Pfizer/BioNTech aşısının SARS-CoV-2’nin B.1.1.7 soyuna karşı etkili olduğu rapor edildi. Diğer aşıların etkililik durumuyla ilgili bir bilgi mevcut değil. Yapılan bir çalışmada, S proteini mutasyona uğramış bazı SARS-CoV-2 tiplerinin iyileşen hasta serumlarındaki nötralizan antikorlara karşı direnç gösterdiği bulunmuştur. Bu da, aşıların mutant virüslere karşı etkinliğinin düşebileceğini göstermektedir. İnaktif aşılarda virüsün tamamı kullanılmaktadır. Bu aşılardaki mutasyona uğramamış bölgelere karşı da antikor üretilebilmektedir ve bu antikorlar korumayı devam ettirebilir. Alt birim aşılarda ise proteinin hangi bölgesinin kullanıldığı önem kazanmaktadır. Mutasyona uğramış bölgeden küçük bir protein parçasını içeren aşıların etkinliği daha düşük olacaktır.    

Bir aşının olmazsa olmazının etkililik ve güvenlik olduğu söyleniyor. Üretilen aşıların etkilerine odaklanırken güvenli olmaları göz ardı ediliyor olabilir mi?

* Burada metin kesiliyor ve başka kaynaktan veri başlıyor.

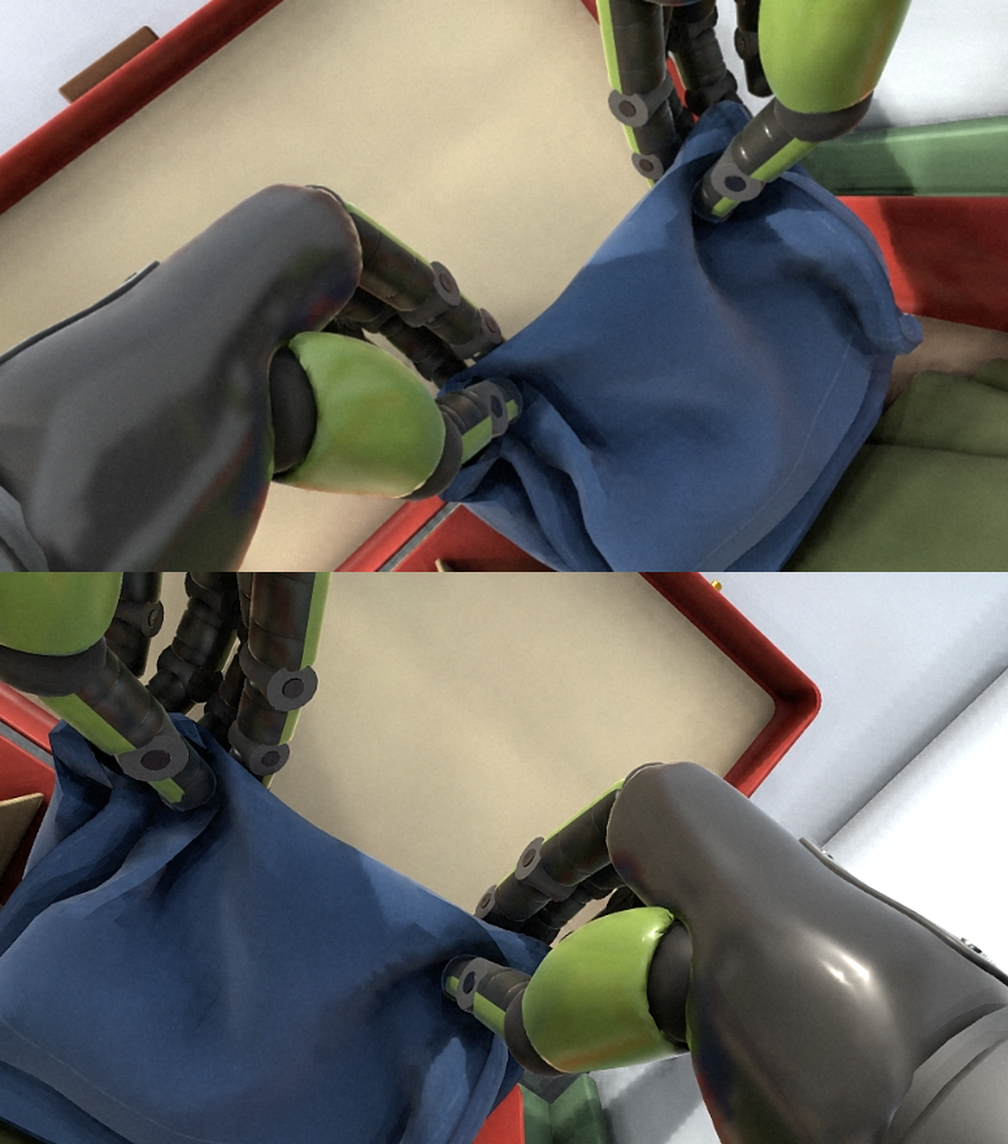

Aşılar geliştirilirken hem klinik öncesi aşamalarda hem de klinik faz çalışmalarında aşıların güvenlilik testleri yapılmaktadır. Aşılar faz 1’de gönüllüler üzerinde test edildiğinde özellikle herhangi bir yan etki olup olmadığı araştırılmaktadır. Ancak, salgın dolayısıyla aşıya hızlı bir şekilde ulaşabilmek için aşıların bazı gruplar (belirli yaş grupları, hamileler vb.) üzerindeki etkileri test edilememektedir. Faz çalışmalarının ardından, ruhsatlandırma aşamasında da aşıların güvenlikleri test edilmektedir.

Uygulanmaya başlayan aşılar miktar itibariyle de toplum bağışıklığını sağlayabilmek için yeterli olacak mı?

Toplum bağışıklığının oluşabilmesi için toplumun %60-70’inin hastalanarak veya aşılanarak hastalığa bağışık hale gelmesi gerekmektedir. İyileşen sayıları nüfusun yaklaşık %3’ünü oluşturmaktadır, bu da hastalanarak toplum bağışıklığı oluşmasından çok uzak olduğumuzu gösteriyor. Aşı ile toplum bağışıklığını elde etmek daha olası bir çözüm ancak milyonlarca doz aşıya ihtiyaç var. Bu kadar aşıyı ithal etmek de zor görünüyor çünkü dünya nüfusu aşı üretim kapasitesinin çok üzerinde. Şu an için bulunan çözüm sağlık çalışanları ve ileri yaştakiler gibi kırılgan grupların öncelikle aşılanması.